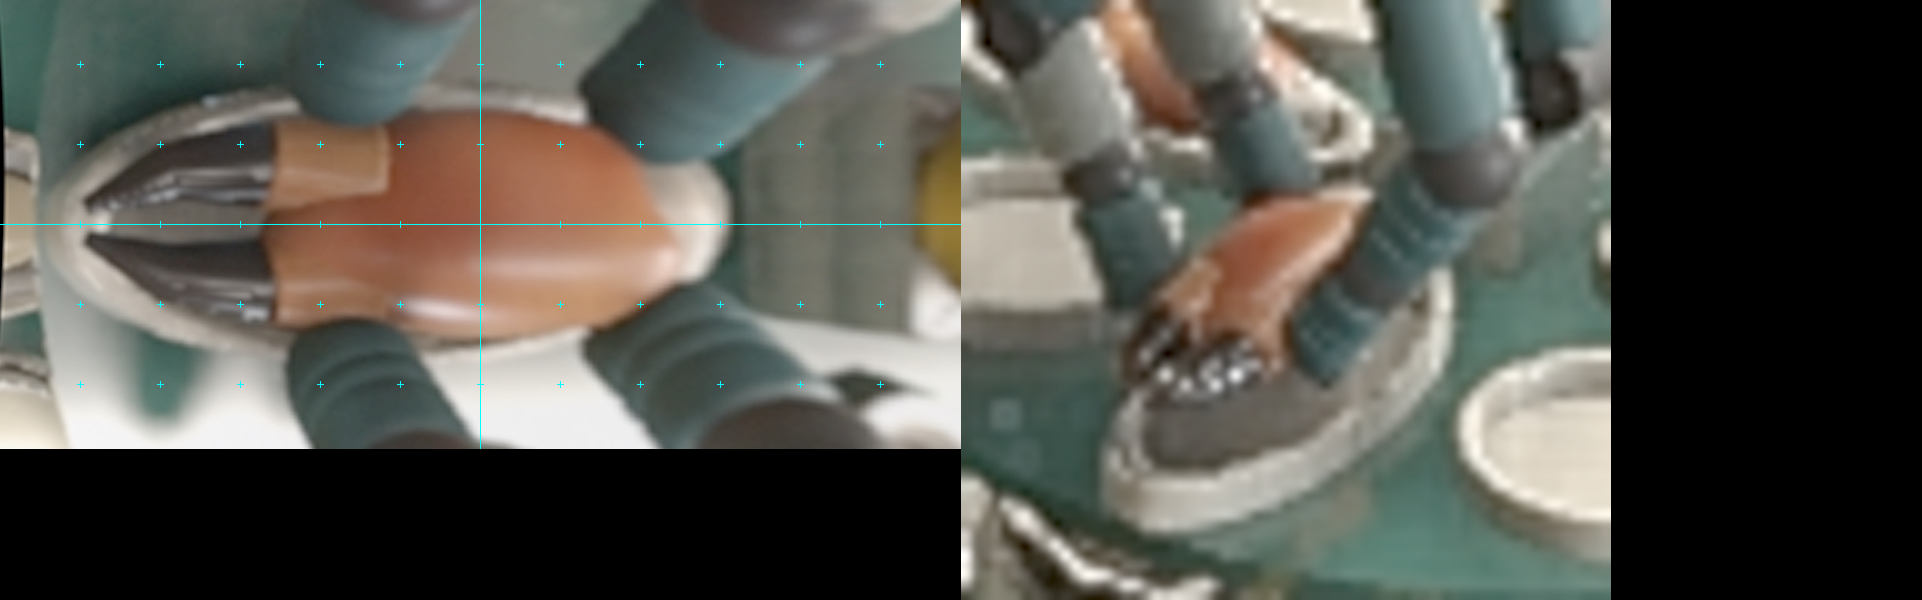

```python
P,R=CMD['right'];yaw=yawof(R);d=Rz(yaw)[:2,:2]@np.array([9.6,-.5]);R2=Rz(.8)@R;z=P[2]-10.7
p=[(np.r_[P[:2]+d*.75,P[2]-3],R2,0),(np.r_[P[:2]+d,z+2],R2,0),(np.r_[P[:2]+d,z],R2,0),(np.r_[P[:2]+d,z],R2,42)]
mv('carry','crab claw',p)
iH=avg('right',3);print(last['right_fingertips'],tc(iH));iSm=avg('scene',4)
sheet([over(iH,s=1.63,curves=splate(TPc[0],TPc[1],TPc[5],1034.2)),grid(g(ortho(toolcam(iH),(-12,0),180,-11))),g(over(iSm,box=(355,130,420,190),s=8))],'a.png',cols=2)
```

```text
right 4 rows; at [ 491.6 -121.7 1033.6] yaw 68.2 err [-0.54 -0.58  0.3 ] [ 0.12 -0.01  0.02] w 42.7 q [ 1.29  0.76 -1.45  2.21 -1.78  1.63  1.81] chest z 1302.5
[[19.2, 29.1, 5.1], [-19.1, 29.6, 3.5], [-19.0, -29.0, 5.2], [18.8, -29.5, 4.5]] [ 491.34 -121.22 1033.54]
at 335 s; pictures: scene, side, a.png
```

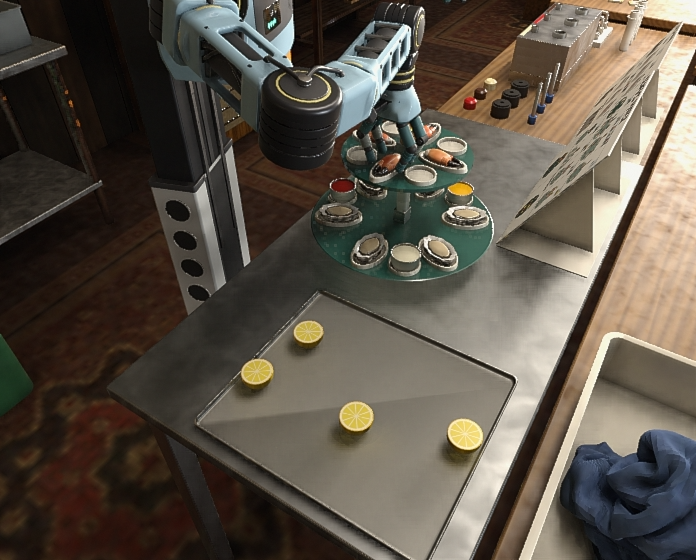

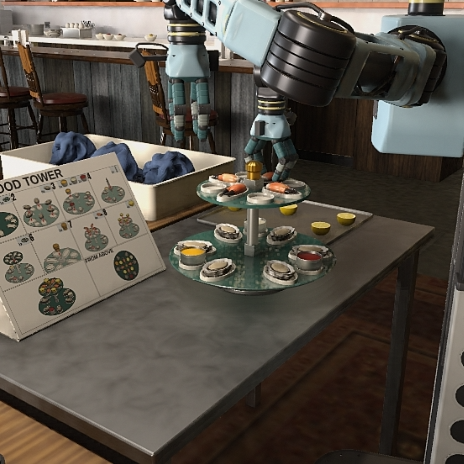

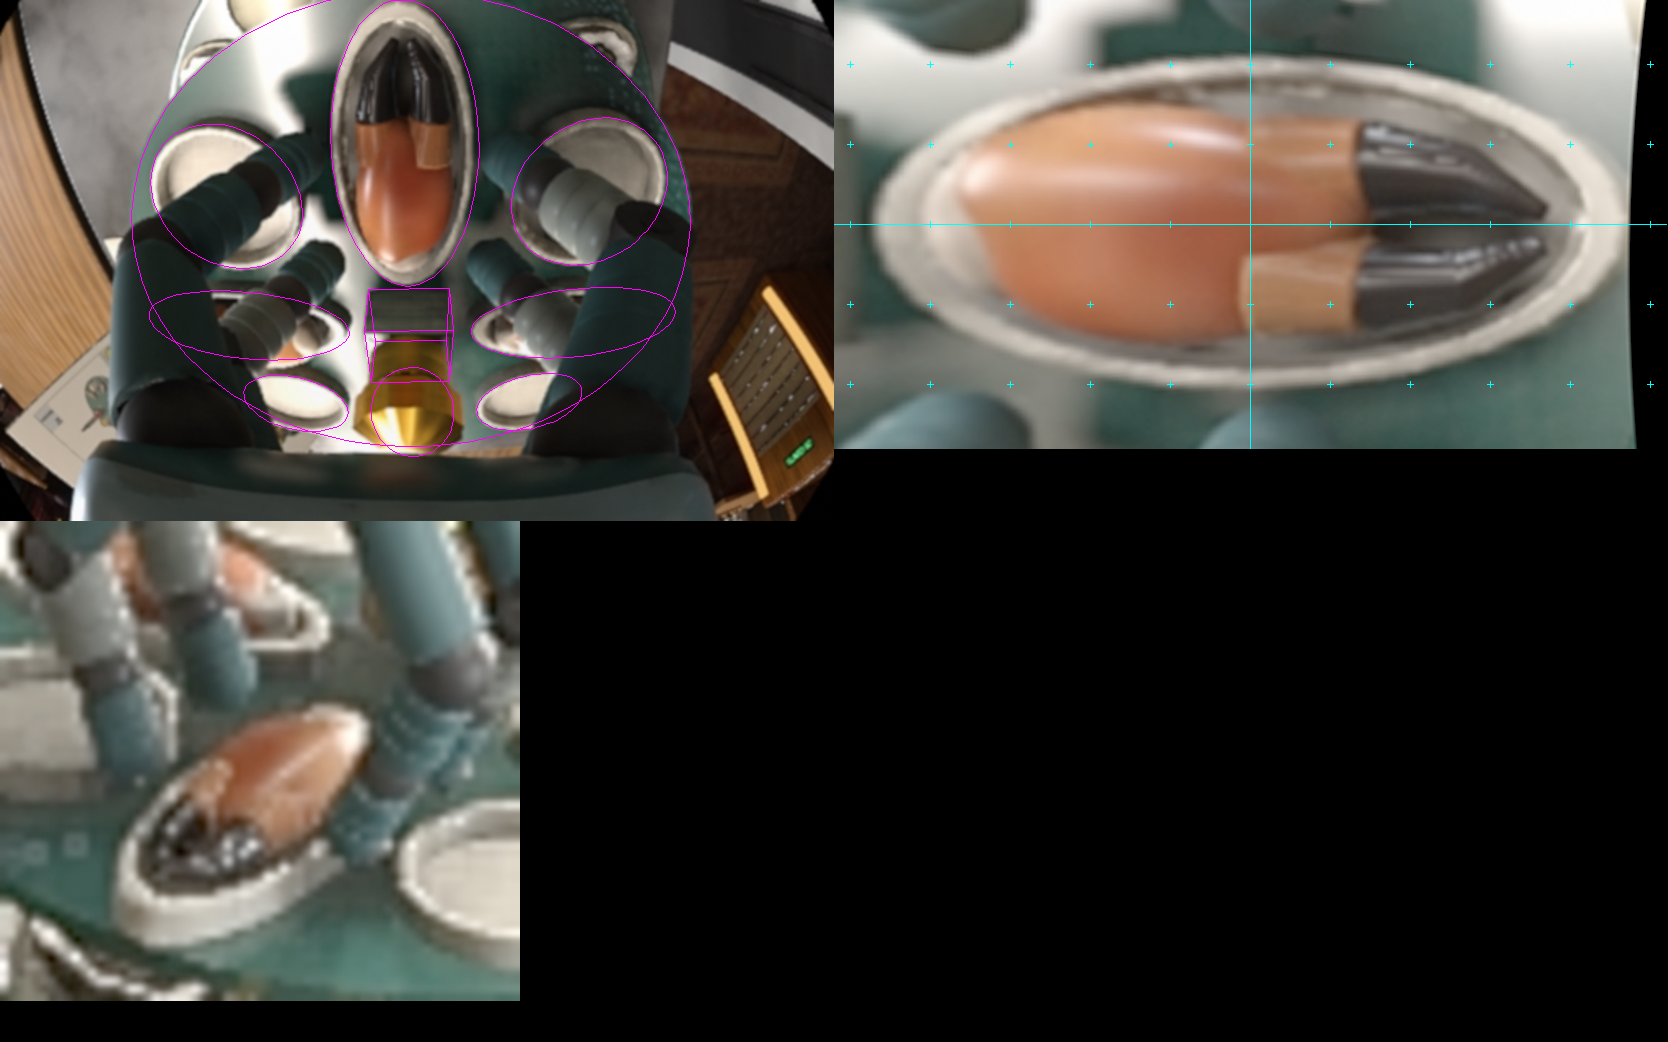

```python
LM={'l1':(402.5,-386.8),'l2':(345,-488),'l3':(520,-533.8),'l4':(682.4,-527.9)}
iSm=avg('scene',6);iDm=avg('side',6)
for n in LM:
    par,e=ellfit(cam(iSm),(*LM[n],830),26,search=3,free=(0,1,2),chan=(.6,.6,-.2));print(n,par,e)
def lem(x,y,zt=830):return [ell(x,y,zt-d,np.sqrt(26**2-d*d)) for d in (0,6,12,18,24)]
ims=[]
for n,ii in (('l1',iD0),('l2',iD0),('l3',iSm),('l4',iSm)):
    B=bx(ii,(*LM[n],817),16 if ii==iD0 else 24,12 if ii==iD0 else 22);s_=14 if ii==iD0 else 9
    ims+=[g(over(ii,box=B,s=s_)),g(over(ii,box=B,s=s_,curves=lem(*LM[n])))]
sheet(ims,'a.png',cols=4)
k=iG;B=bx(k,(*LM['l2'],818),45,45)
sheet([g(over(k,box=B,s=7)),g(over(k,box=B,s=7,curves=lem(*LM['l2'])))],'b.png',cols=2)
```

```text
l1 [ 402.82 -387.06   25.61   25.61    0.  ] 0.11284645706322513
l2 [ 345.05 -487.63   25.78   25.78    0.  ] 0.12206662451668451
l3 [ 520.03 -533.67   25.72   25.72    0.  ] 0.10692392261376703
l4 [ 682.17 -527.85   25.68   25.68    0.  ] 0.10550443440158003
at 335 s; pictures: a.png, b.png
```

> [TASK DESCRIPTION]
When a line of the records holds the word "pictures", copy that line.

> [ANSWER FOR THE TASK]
at 335 s; pictures: scene, side, a.png
at 335 s; pictures: a.png, b.png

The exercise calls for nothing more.